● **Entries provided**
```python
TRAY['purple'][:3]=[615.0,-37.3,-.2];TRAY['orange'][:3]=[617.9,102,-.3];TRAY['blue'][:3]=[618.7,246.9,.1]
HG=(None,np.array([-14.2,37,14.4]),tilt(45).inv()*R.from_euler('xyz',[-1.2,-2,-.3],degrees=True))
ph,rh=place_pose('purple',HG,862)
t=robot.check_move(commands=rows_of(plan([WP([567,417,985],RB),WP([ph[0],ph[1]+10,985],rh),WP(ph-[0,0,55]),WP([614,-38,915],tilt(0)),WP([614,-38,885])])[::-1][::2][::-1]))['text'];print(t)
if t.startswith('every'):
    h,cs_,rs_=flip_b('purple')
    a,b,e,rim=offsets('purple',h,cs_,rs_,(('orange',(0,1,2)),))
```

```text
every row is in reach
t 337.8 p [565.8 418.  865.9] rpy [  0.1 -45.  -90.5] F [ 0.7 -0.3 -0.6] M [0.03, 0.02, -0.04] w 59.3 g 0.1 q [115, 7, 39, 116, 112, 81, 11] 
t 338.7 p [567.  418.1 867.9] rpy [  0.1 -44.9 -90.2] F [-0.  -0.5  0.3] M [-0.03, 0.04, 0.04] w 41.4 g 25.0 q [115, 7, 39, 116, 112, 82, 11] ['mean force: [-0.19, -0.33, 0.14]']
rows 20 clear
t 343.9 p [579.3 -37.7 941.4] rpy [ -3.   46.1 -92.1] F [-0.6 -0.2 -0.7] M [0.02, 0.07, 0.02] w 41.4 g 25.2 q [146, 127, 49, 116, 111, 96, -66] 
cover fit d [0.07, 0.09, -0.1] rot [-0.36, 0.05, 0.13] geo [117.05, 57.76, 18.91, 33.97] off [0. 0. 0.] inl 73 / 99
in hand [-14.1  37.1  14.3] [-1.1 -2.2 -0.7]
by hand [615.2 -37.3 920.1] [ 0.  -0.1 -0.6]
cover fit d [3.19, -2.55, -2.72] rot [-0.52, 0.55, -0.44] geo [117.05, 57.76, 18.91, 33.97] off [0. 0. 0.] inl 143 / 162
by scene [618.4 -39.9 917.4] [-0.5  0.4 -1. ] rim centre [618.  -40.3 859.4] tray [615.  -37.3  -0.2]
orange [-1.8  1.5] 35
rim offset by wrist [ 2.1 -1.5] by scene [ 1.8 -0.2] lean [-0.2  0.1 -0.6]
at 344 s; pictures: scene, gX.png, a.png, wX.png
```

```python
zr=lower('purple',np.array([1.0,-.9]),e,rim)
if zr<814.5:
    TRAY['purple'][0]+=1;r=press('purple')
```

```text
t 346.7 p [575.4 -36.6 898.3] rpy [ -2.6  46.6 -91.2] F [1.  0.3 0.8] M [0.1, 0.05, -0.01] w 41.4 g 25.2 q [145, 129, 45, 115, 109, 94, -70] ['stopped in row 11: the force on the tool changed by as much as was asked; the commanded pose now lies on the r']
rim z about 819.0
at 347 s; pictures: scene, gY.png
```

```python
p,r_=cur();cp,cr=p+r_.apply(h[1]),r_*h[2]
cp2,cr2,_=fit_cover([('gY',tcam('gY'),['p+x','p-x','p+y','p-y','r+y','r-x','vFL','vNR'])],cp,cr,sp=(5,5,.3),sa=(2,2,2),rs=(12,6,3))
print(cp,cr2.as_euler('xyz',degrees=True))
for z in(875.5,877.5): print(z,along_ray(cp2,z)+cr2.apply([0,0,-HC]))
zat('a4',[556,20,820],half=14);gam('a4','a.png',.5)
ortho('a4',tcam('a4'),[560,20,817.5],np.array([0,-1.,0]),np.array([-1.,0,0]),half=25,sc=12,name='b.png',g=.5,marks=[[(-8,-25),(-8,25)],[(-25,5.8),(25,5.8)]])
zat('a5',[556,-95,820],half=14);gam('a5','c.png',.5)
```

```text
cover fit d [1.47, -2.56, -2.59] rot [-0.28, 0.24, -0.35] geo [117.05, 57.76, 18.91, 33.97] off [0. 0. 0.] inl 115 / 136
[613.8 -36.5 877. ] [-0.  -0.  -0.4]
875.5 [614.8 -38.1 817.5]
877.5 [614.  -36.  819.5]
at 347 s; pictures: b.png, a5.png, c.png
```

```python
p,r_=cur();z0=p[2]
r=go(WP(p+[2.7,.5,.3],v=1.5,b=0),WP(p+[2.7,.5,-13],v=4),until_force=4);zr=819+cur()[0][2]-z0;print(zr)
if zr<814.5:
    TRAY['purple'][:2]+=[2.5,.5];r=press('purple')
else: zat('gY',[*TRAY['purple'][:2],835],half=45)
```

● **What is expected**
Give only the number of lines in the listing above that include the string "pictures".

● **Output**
3